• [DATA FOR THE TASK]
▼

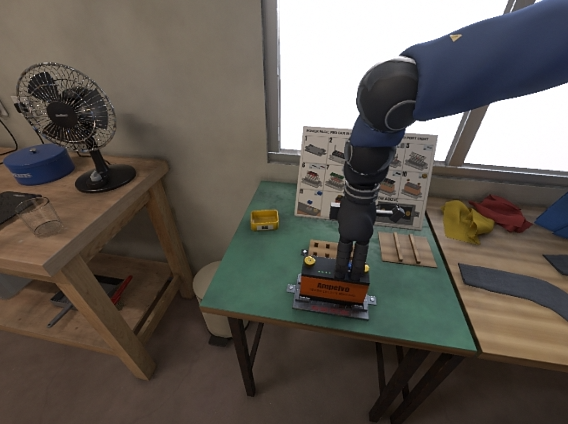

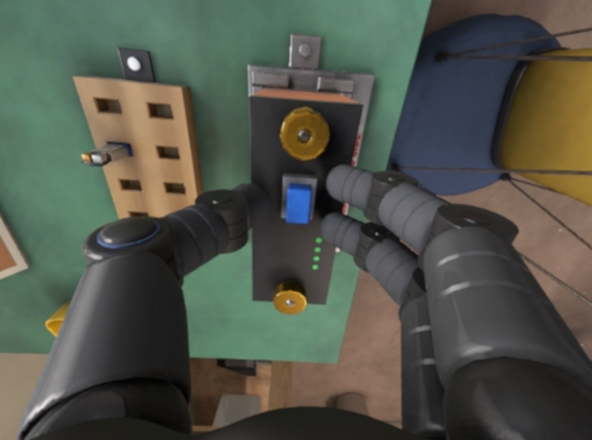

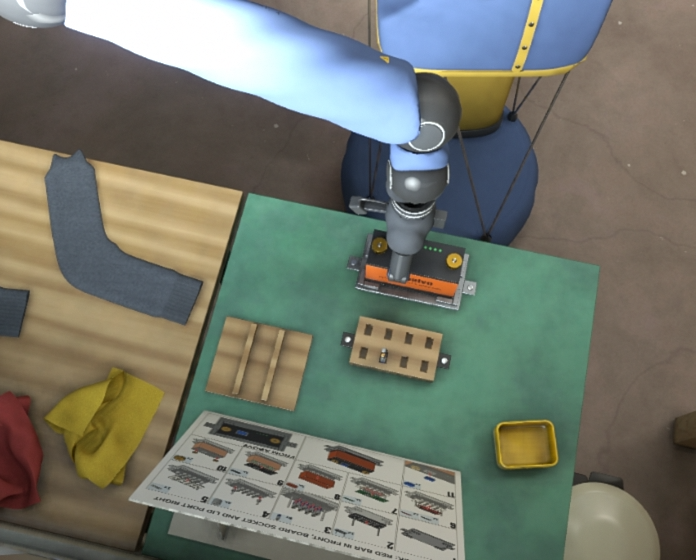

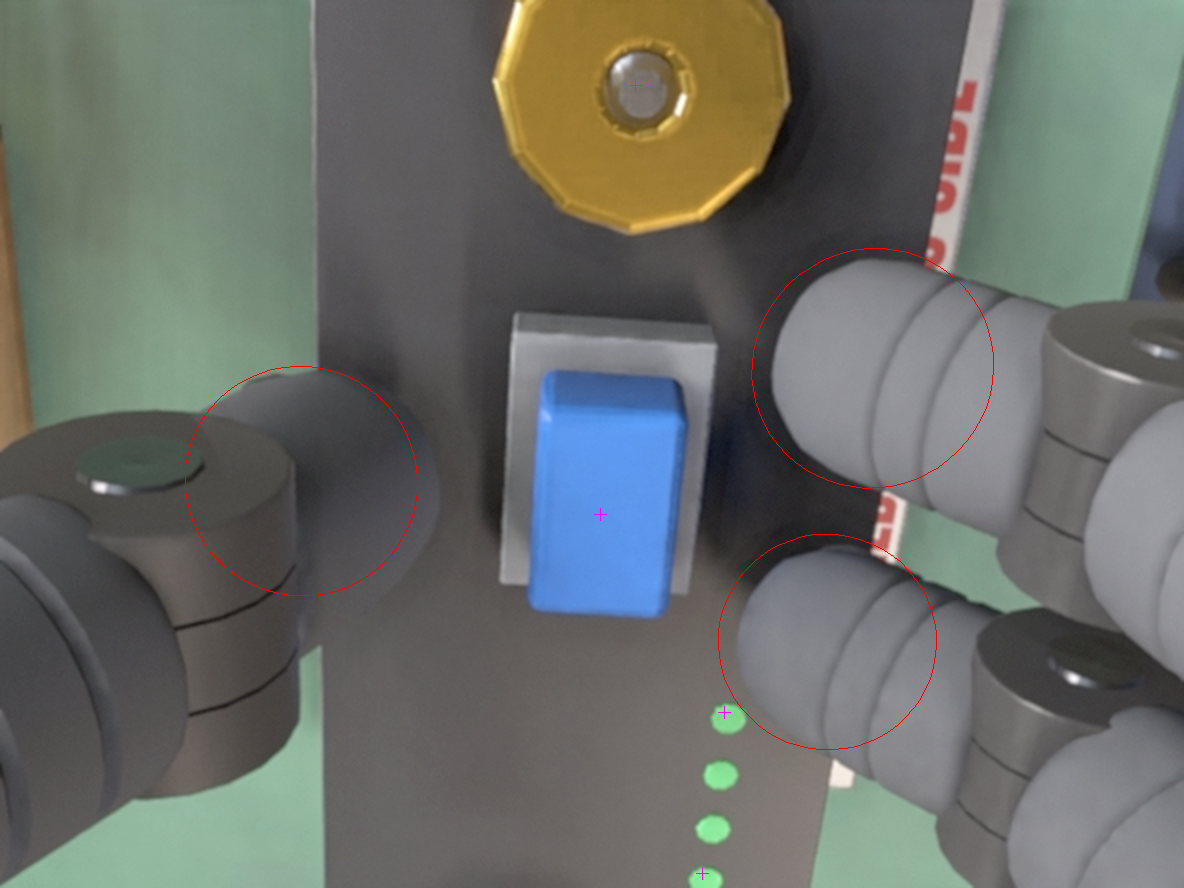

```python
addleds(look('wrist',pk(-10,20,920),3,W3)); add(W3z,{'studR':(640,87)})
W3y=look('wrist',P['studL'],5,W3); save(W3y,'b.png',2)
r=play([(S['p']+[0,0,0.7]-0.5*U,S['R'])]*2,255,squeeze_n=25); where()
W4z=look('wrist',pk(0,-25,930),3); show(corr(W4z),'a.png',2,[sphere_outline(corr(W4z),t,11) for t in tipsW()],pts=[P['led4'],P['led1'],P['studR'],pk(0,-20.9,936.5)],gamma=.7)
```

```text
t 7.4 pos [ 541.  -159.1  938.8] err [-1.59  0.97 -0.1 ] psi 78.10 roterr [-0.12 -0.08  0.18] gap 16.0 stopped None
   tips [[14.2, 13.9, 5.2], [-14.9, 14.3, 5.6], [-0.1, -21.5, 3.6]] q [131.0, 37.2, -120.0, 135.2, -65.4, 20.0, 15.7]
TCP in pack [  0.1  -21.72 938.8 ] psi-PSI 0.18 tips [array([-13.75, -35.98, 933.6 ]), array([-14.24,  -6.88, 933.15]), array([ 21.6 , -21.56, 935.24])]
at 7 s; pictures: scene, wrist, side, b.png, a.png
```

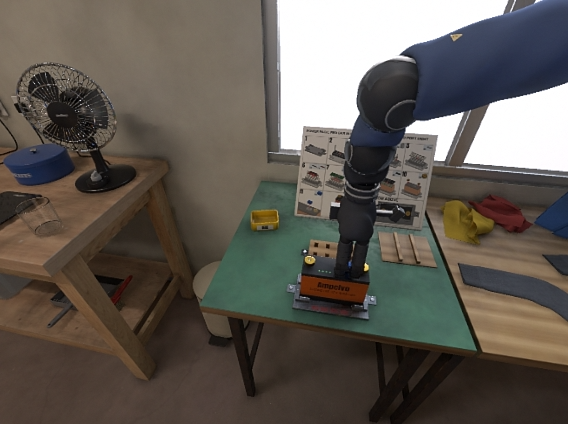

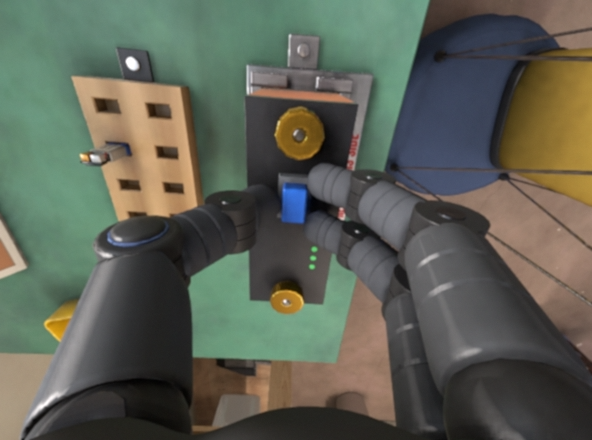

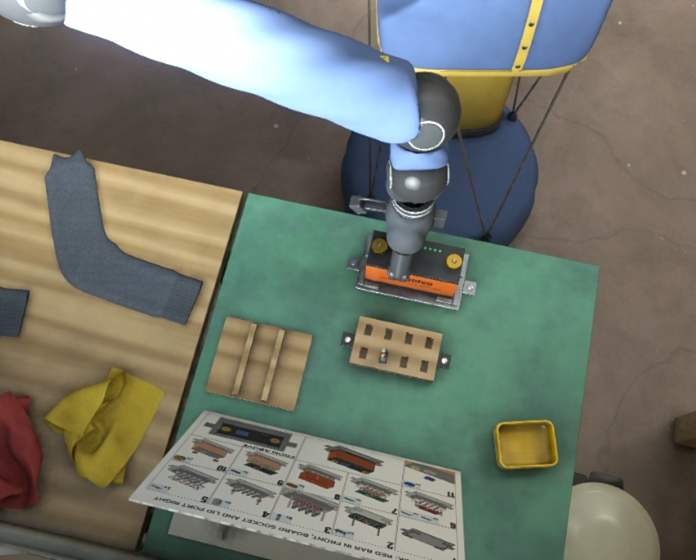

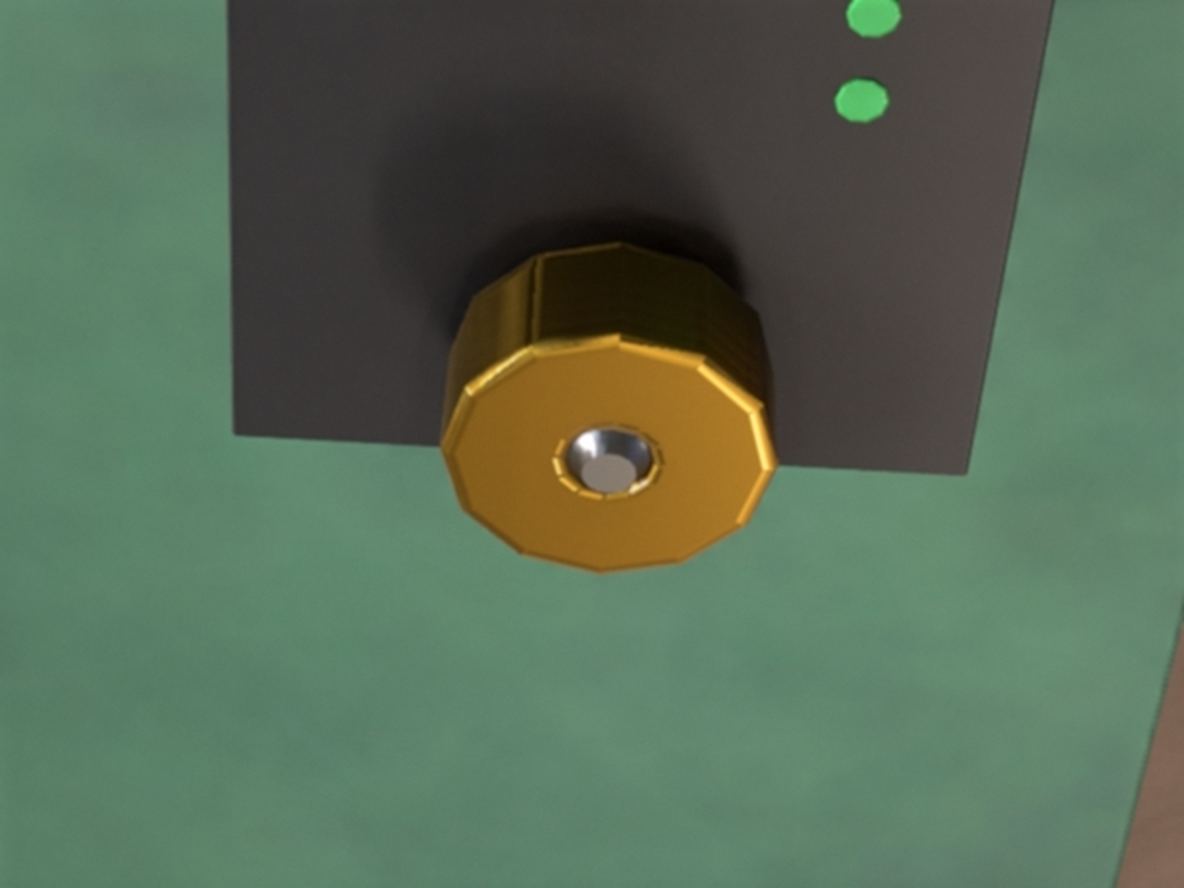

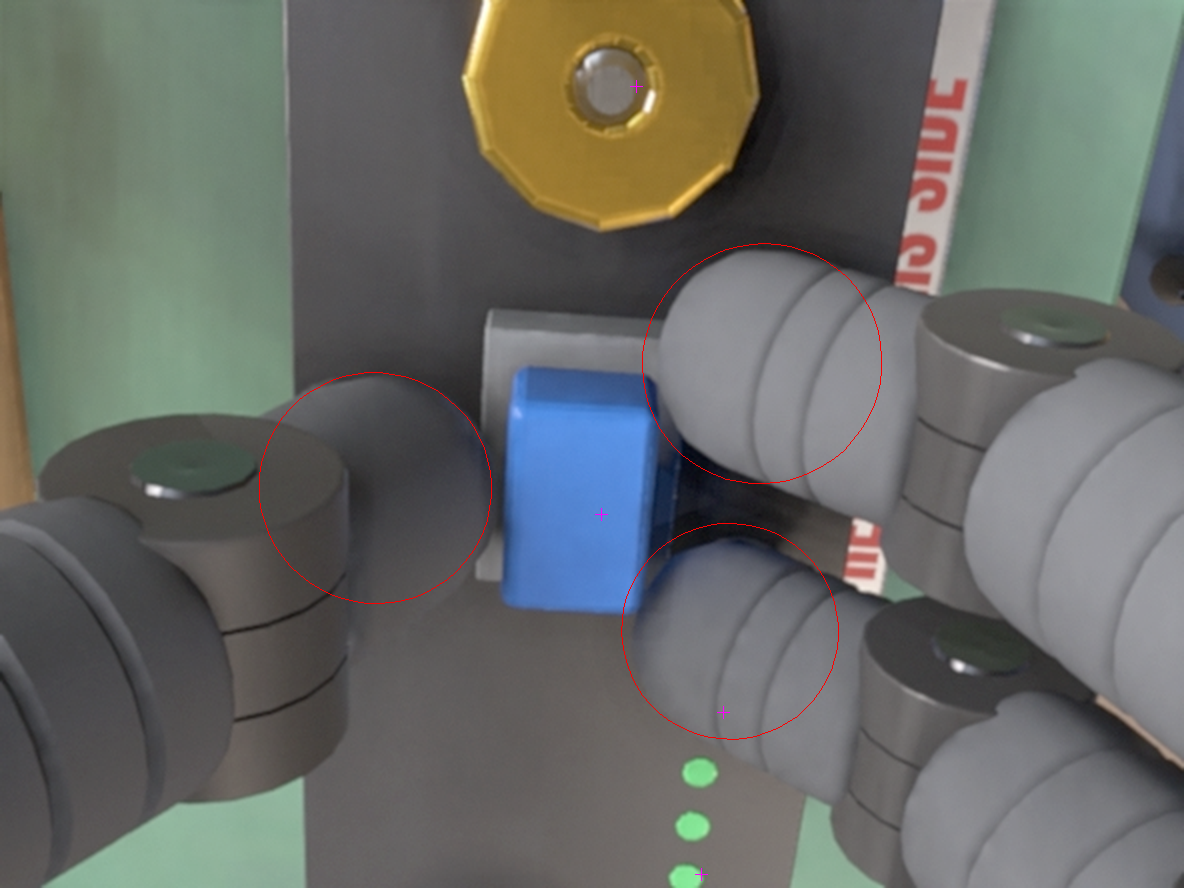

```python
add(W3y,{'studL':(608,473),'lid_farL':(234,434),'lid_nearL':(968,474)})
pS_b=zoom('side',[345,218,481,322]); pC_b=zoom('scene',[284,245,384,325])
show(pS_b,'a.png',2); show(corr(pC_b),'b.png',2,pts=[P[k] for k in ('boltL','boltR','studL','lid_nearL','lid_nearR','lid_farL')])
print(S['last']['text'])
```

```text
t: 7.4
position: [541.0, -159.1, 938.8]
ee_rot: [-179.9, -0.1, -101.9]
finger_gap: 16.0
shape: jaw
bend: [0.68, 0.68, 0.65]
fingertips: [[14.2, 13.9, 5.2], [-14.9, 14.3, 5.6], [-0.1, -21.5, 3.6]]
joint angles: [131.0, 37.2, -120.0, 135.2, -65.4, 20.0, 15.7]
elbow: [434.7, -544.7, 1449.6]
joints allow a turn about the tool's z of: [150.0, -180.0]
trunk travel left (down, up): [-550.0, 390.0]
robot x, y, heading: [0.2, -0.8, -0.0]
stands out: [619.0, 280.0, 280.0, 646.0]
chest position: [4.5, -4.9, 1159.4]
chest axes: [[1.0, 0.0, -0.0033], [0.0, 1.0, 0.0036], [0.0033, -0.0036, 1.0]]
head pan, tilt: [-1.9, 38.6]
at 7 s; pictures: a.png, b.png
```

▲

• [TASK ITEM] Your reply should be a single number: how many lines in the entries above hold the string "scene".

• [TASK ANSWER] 2